But the main courses were a bit disappointing, perhaps in that each of our plates shared key accompaniments with one of the other main courses on the table. For example, my scallops had a vegetable medley which was identical to that for Linda’s duck, and mashed potatoes just like those with Krystyana’s pork belly. And the girls both had another type of vegetable in common as well. First, the flavors of the accompanying items, while possibly better suited to one of the dishes did not translate well to the other in terms of a flavor combined, and second, it seemed to be a bit, well, lazy, at least in terms of creativity. And it also didn’t quite mesh with the descriptions of the dishes on the menu. One area where service was excellent though was in food delivery, in that they always made sure that each person at a table got their course at exactly the same time. However, on the flip side, the food was delivered without explanation, which considering how the food was not as described in the menu, was a bit off-putting.

If Lot 30 was supposedly the best fine dining restaurant in Charlottetown then Charlottetown has a ways to go in terms of fine dining.

Our final day of our three day, three province experience, namely today, started very early, as we needed to drive for about two and a half hours to make it to the Joggins Fossil Institute in Joggins, Nova Scotia for a 10am walking tour.
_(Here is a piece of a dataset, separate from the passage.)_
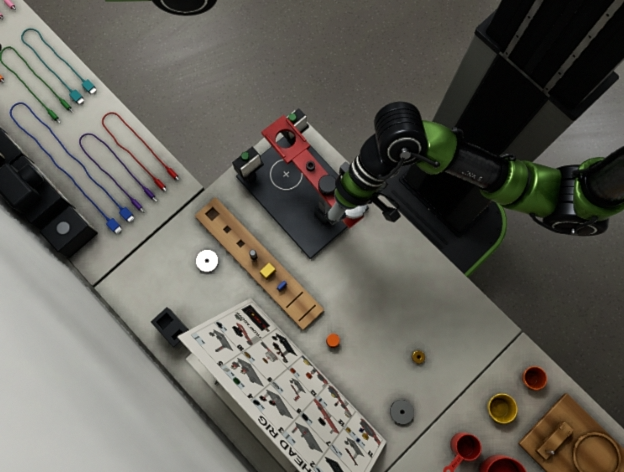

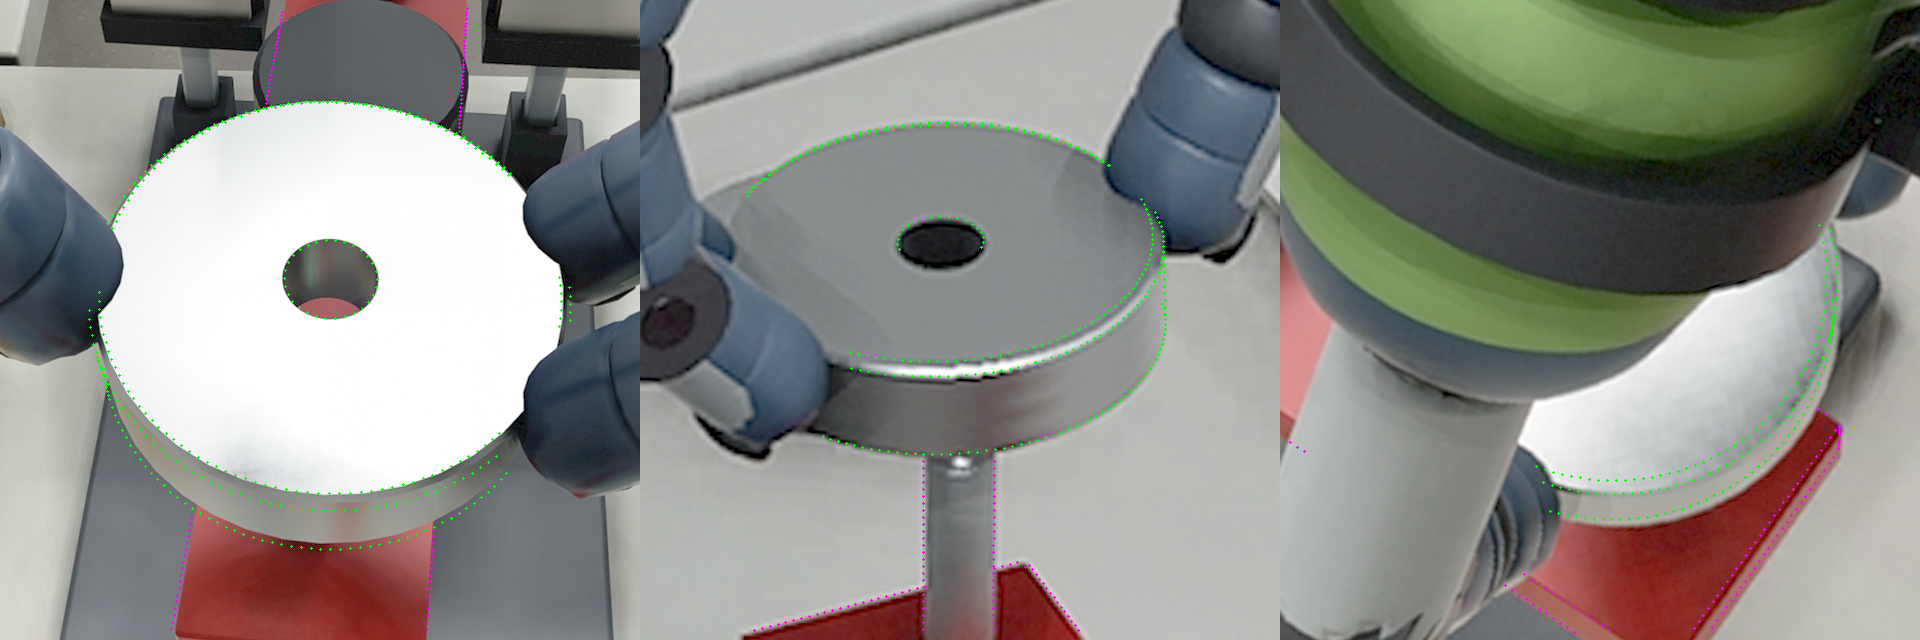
This involved, other than an early departure, driving a number of kilometers over the Confederation Bridge (which also charges a hefty toll of CA$41.50) into New Brunswick, and then back into Nova Scotia. So, in fact, we hit three provinces in about two hours.

The Joggins Fossil Institute consists of a newly built (opened April 2008) museum and research complex atop the cliffs in the village of Joggins. Joggins is a recently certified UNESCO World Heritage Site, and the location of the discovery of the world’s oldest reptile fossil, all the back from the Carboniferous Era around 350 million years ago.
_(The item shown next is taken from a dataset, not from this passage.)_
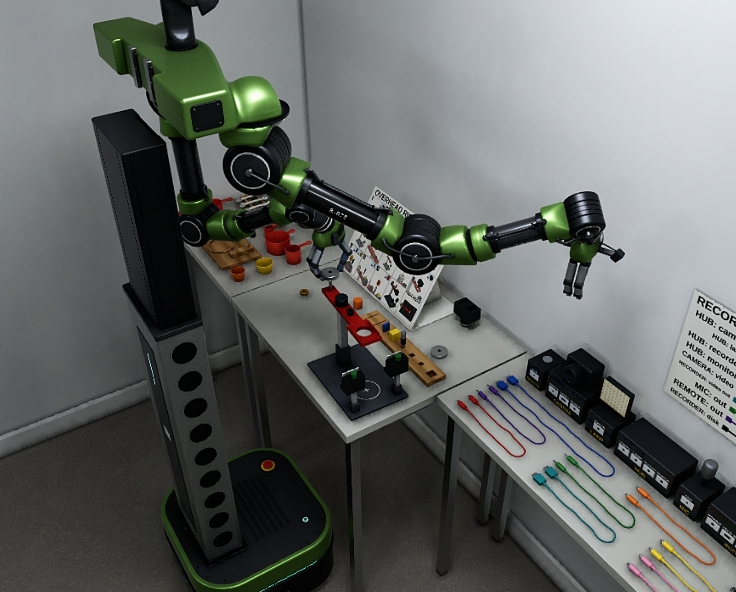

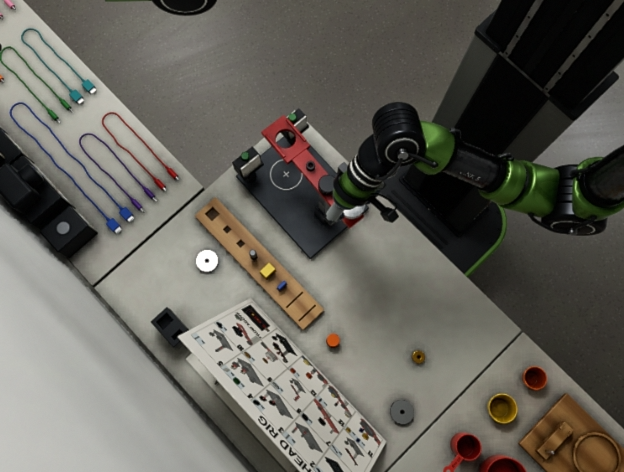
Our tour turned out to be a private one simply because no one else showed up, so we had Brian Hebert, the Chief Interpreter of the Joggins Fossil Institute, all to ourselves for two whole hours. Brian walked up up and down about one kilometer of shoreline (it was low tide in the Bay of Fundy, which Joggins abuts), showing us examples of fossil trees, veins of coal, rock stratification and collapse, details about tidal erosion, and all sorts of other good things.

While it was freezing out (at least for us thin blooded types), with high winds causing a biting chill factor, we braved it out and by the end of our tour were able to find all sorts of interesting fossils of our own in the limestone debris littering the beach below the museum. Unfortunately we didn’t find anything unique enough for the museum to want to put in its depository of fossils. Brian was an excellent and enthusiastic guide, and, as it turns out, one of the most prolific discovers of new and unique fossils in the area. He had recently found the only fossil of a scorpion ever seen in the Joggins area, for example.

After warming up a bit with hot Chai and coffee after the tour, we finished exploring the museum, “donated” to the gift shop for a number of new books, and then made our way back into New Brunswick and the Schnitzel Haus in Aulac, right across the border from Nova Scotia. We had a good hearty German lunch (with pretty reasonable service, for a change), and then made our way to the city of Moncton and the Crowne Plaza hotel here.

There was no clearly marked entrance to the hotel, at least not for bringing in luggage, so we ended having to call the hotel from a nearby parking lot for assistance with our growing pile of luggage. Our room was nice and big enough for all of us to sleep in, but we’re not impressed with the rest of the hotel. The corridors outside our room reek of cigarette smoke (apparently because the rooms themselves are supposed to be smoke free with fines for those who light up in them), and the hotel is located in a kind of grungy part of town, just a block away from a nicer section with lots of restaurants.

As Krystyana is still tired of seafood, we opted for a Thai-Vietnamese restaurant, Vien Dong, on Main Street. I found the food pretty good, but Linda wasn’t thrilled with her soup or any of the rest of the dishes we ordered, commenting that this was basically repackaged Chinese food – she may have been right to an extent.

Service again was quite slow though, but this time possibly because the restaurant was quite busy and there was only one waiter. We also found the beverage options (at least the ones on our menus) rather limited. The portions were huge compared to what we had experienced so far in the Canadian Maritimes. If you’re desperate for Thai food in Moncton, Vien Dong would not be a bad choice in any event.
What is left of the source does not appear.